Anyway, the hillbilly wizard Robert Bob Roberts gave the paladin Carl Lagerbelly a snort of crystal haste. The self-proclaimed avatar of Tempus, now all hopped up, charged to the far side of the platform toward the darkness where the drider war lurking. The drider slinked away closer to the edge and then withdrew underneath the platform again. Carl, being human, could see nothing in the darkness and was blundering around. Bo Low, the insane dwarf clown (who may or may not have formed a posse at one time), was shouting at him not to fall off the platform, giving him directions on where to move and stand to avoid an almost certain death from falling. It then became a fun little game of the PCs trying to keep their light sources on either side of the platform as the party split up trying to fight all the spider-related monsters at the same time.

Carl's view:

carlview.PNG

Bo Low's view:

bolowview.PNG
 

Yet more illumination fun at Friday's Planescape session:

I mentioned upthread about a situation that may unfold wherein the PCs were crossing a massive, crater-ridden platform on the Infinite Staircase while a crazed sorceress perched high above them on the stairs lobbed fiery death upon them. That situation came to pass.

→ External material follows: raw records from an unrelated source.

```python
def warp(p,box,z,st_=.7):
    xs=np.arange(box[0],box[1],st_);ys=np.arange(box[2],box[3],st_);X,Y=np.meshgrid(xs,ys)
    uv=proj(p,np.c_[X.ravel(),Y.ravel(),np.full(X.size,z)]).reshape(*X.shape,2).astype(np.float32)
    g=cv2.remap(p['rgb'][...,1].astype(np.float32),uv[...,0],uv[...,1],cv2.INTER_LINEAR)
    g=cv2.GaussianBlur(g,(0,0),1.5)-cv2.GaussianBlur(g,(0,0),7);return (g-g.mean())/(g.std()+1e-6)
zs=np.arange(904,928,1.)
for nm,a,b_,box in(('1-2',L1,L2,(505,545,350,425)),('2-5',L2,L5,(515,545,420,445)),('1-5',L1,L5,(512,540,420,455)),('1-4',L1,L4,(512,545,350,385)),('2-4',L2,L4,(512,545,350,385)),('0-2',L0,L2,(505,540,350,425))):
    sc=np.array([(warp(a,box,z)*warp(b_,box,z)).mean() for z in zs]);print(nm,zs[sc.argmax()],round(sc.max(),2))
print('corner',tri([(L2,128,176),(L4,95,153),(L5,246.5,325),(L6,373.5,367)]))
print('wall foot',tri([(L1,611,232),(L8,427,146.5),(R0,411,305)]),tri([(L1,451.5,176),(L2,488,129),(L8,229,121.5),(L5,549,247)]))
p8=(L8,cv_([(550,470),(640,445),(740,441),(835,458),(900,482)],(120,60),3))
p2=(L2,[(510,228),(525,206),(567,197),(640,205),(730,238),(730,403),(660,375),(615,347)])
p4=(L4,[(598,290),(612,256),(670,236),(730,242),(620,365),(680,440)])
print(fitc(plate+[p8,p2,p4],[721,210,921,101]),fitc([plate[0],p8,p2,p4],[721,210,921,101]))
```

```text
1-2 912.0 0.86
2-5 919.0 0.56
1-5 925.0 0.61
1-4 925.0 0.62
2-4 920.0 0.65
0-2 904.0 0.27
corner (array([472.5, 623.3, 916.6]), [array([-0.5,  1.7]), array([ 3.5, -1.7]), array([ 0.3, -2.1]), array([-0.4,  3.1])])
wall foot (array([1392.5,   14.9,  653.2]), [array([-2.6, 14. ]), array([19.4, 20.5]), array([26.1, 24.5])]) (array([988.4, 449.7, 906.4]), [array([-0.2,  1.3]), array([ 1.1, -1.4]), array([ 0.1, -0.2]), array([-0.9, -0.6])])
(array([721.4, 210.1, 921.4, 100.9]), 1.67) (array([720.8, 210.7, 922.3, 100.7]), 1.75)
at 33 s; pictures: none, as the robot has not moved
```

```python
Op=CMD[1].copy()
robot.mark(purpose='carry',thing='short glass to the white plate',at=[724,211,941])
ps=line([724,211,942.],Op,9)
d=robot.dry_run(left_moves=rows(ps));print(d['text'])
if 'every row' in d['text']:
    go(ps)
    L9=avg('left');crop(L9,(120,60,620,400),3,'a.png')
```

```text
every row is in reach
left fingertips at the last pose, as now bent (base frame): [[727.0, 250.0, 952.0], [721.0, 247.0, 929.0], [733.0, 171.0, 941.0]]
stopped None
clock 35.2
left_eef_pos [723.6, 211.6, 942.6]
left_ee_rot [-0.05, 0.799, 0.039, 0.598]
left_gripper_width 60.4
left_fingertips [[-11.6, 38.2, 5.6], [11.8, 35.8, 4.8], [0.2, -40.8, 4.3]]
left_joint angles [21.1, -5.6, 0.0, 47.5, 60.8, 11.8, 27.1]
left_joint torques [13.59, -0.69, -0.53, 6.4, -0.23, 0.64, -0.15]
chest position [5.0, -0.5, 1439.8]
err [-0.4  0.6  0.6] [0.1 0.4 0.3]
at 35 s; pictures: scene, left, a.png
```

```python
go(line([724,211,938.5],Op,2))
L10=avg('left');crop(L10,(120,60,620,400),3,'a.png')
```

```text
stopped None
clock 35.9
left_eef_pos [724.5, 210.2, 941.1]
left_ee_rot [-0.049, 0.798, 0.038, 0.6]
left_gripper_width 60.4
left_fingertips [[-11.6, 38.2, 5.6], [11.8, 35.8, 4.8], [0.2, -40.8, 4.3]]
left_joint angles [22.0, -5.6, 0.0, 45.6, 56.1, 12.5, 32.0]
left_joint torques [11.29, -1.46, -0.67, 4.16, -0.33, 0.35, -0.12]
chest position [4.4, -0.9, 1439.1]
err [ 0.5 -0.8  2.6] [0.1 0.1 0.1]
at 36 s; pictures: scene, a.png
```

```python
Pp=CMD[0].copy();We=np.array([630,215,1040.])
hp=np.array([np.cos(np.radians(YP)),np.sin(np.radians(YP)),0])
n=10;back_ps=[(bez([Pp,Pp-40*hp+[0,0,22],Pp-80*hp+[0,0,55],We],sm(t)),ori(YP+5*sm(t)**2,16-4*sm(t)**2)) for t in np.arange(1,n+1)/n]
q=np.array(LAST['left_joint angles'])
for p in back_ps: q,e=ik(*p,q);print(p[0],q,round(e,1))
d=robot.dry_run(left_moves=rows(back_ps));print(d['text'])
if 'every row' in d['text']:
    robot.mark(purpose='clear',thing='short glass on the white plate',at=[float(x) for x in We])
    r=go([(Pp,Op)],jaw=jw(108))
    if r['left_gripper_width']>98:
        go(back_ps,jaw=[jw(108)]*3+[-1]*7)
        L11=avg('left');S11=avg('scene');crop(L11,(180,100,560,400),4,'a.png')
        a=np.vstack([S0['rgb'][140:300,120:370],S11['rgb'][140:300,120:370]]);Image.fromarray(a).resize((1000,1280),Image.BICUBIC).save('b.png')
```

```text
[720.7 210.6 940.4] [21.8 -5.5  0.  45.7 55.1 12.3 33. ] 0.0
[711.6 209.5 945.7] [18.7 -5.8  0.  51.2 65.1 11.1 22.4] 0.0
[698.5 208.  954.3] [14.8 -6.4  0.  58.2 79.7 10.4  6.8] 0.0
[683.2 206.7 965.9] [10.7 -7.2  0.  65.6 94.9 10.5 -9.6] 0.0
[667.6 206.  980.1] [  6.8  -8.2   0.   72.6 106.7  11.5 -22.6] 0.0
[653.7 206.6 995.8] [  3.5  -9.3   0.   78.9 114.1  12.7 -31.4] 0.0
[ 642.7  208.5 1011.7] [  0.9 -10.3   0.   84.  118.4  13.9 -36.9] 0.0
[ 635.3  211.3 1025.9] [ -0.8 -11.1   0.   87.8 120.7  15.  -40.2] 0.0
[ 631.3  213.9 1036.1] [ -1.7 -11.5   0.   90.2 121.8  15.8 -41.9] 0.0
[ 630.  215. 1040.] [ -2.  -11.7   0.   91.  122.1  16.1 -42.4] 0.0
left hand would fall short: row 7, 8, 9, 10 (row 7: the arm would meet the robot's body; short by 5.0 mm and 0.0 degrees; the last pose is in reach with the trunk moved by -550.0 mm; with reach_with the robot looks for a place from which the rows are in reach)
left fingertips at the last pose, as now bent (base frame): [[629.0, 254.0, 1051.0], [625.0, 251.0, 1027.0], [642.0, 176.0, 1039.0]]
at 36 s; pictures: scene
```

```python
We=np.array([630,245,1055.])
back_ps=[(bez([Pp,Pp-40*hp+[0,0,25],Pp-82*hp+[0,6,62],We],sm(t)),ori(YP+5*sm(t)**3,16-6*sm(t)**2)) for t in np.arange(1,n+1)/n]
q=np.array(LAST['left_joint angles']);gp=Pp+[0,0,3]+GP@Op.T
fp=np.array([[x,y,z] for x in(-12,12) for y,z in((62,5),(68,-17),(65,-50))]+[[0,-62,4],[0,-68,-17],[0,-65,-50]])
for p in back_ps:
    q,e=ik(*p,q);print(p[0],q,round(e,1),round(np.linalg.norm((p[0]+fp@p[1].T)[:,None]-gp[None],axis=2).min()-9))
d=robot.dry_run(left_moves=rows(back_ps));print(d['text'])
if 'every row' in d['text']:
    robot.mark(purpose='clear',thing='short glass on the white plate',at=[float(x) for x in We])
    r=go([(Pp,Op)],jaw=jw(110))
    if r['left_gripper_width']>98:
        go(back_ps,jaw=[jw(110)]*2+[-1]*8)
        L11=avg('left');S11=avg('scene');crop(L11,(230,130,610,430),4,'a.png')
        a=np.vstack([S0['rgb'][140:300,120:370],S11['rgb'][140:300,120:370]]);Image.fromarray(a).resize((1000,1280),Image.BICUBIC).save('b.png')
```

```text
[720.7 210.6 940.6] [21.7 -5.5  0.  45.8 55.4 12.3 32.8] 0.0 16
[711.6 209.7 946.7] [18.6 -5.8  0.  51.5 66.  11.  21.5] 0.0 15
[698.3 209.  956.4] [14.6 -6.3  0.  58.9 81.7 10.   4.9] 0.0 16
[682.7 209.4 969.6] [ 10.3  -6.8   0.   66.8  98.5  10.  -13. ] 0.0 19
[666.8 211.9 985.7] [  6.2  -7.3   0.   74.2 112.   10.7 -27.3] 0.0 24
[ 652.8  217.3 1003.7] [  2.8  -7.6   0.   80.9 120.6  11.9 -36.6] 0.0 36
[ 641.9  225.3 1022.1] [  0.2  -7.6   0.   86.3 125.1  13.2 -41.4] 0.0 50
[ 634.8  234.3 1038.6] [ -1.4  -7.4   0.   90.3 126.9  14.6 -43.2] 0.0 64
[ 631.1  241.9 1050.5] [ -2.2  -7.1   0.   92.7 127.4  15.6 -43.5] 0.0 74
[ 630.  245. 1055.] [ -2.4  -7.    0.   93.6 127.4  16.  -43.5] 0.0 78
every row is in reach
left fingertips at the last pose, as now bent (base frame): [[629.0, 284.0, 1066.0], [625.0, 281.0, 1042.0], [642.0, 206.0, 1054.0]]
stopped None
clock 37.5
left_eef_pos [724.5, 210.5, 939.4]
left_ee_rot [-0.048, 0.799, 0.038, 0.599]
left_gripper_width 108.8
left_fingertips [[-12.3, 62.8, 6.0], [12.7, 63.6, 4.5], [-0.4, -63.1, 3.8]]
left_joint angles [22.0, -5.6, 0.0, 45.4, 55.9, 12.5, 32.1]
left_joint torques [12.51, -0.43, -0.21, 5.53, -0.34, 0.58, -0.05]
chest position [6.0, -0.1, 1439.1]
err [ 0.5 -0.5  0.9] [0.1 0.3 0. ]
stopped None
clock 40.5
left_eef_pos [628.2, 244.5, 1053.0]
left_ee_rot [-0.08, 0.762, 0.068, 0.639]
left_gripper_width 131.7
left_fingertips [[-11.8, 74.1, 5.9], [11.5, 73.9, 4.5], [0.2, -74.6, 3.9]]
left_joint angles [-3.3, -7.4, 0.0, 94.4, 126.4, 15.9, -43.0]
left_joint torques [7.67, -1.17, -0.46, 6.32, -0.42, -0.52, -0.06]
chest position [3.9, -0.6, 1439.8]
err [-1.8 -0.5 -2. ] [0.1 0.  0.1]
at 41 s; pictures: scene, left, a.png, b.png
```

The PCs started to make their way across when the sorceress revealed herself by casting a fireball centered on the party. Robert Bob Roberts, the hillbilly wizard, counterspelled it at which point the party broken in various directions as that was his last 3rd-level spell slot of the day. The fast-movers Skaldi (a wolf totem barbarian) and Chungus (who has boots of striding and springing) moved as fast as possible toward the staircase from where the sorceress was attacking. Fireballs rained down on some party members still on the platform who had light sources, badly damaging Robert Bob Roberts, Bo Low (the insane dwarf clown bard), and Wanda Curelight, their NPC priestess ally.

Skaldi was immolated as he charged up the stairs toward the sorceress, which would have meant his death and reduction to ash if he hadn't saved on his next turn. But just as he, Chungus and even the Harmonium fighter Malcer got close, the sorceress dimension door'ed up to a higher platform completely out of reach of the PCs - but still within range for her to blast them with long-range fire bolts (thanks to her metamagic). The party began to regroup on the main platform as she tagged anyone in the light with fire bolts.

It was at this point, low on hit points and resources, that the PCs figured out that they needed to douse their lights if they wanted to survive. So they did. This meant about half the party was bumbling around in the dark making their way up another platform in an effort to get out of range; the other half of the party had darkvision. On that platform they ran afoul of a goliath blackguard possessed by a shadow demon, accompanied by scary quasits. This tied up some of the party, but Chungus, unhindered due to his magic boots and darkvision, started making a run toward where he thought the sorceress might be, taking a circuitous route to get there. This meant going through the lair of two vrocks who were protecting an egg, so now Chungus was being chased and harried by a vrock on his way to the sorceress while the rest of the party battled the blackguard and quasits. All in darkness so as not to draw the attacks of the sorceress!

Eventually, Chungus made his way up to the sorceress, charged her down and grappled her, stuffing one of his filthy socks in her gob so she couldn't cast verbal spells, but not before she nearly blew him off the (220') platform with a gust of wind spell. Shortly thereafter, he tossed her off the platform and she died from the fall. The party breathed a sigh of relief and sparked up torches and light spells so they could then deal more handily with the other threats they ran into!

Anyway, a combination of terrain, a long-range monster, and darkness (which both helped and hindered the PCs) made for quite a harrowing moment this past session. Illumination is a great way to introduce additional difficulty and tactics into challenges.